中学受験の頂点校の合格実績は要注意です。

早稲アカと四谷大塚の合格実績カウント方式が頂点校の合格実績数値をややこしくしています。

 

 

■ややこしいポイント

1、四谷大塚の発表する合格実績は四谷大塚準拠塾の合格実績を合算している。

2、早稲田アカデミーは四谷大塚準拠塾である。

3、早稲田アカデミー主催の特別コースであるNNコースに参加している生徒の合格を早稲田アカデミーは自社の合格実績としてカウントをしている。

4、早稲アカのNNには他社の生徒も多数参加している。

5、早稲アカNNに参加している生徒のうち、四谷大塚準拠でない他塾から参加している生徒の合格は四谷大塚の合格実績には含まない。


まあ、ぶっちゃけると早稲アカのNN参加者の合格実績を早稲アカが自塾の合格実績としてカウントしているので頂点校の合格実績に重複が起きまくっているということです。NNコースは「四谷大塚のカリキュラム、教材を使わずに運営しているので自塾の合格実績にはカウントするが、四谷大塚の合格実績には含まない」という方式も状況をさらに複雑にしています。

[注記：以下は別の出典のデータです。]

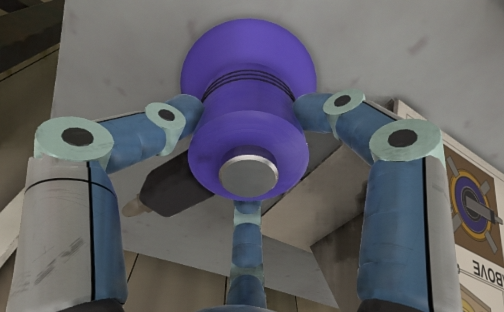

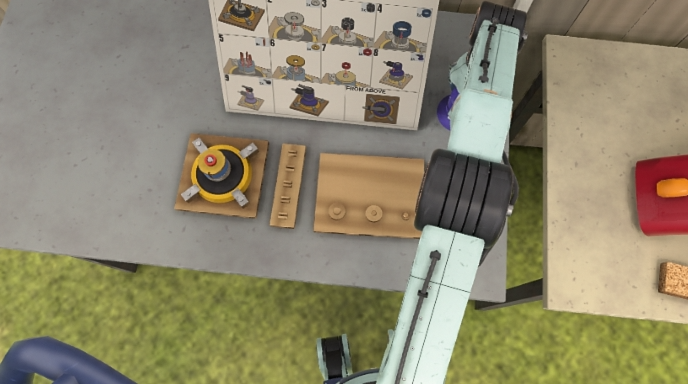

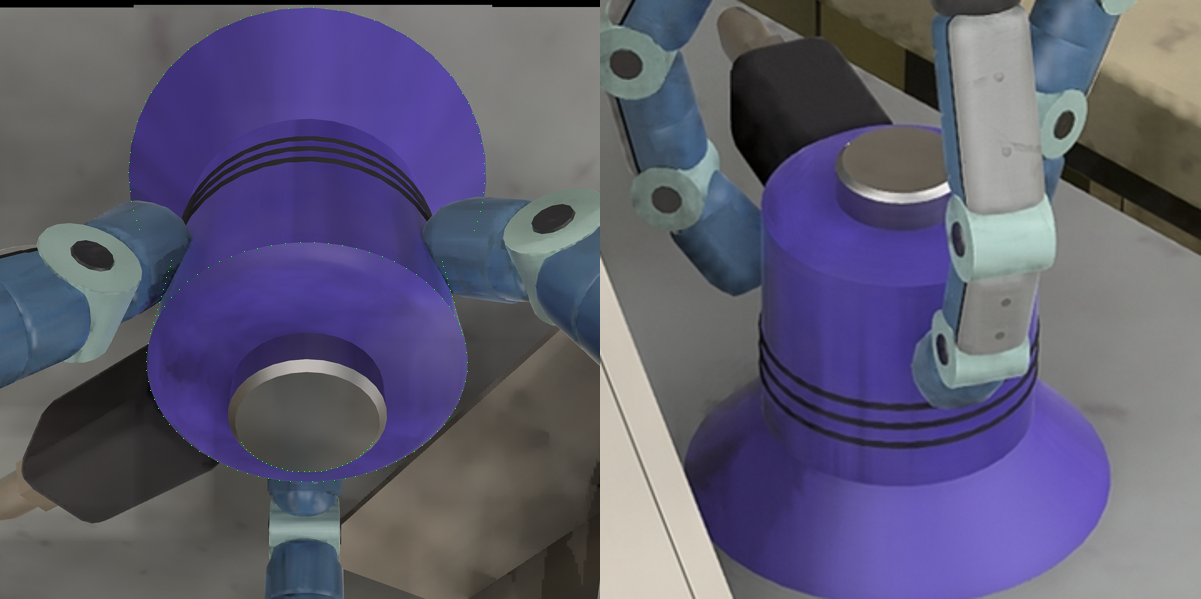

そして、SAPIXの在籍生のなかでも早稲アカのNNに通っている子が一定数いますので、もう重複が起きまくりということになります。


このNNですが、設置は

男子御三家(開成、麻布、武蔵)

女子御三家(櫻イン、女子学院、フタバ)

駒場東邦、早稲田中、早実、早大学院

慶応普通部、渋谷幕張中

での設置をされていますので、これらの学校の合格実績をみるときは「早稲アカのNNで重複が起こっていること」を前提に判断をした方がよいでしょう。

※重複カウント自体は法律的に責められるような行為ではないことは改めて述べておきます。


個人的にはきちんと成績を上げられて、合格がさせられるならこんなややこしいカウント方式などする必要はないと思っていますが、あくまでも個人的な見解です。


■2022年開成中の事例で検証

学校発表合格者数 416名

大手学習塾発表合格者数 570名

SAPIX 282

早稲アカ 114

四谷大塚 106

日能研  42

グノーブル 16

とここまでのデータでも150名の重複カウントが起きていることはお分かりだと思います。


私がもし、開成を狙えるような子の保護者なら他社と重複をしているかも知れない塾よりは、確実に自塾で合格を出している塾を選ぶかなと思います。私なら頂点校の受験ならSAPIX一択です。通える範囲にSAPIXがなければ、日能研かグノーブルですかね。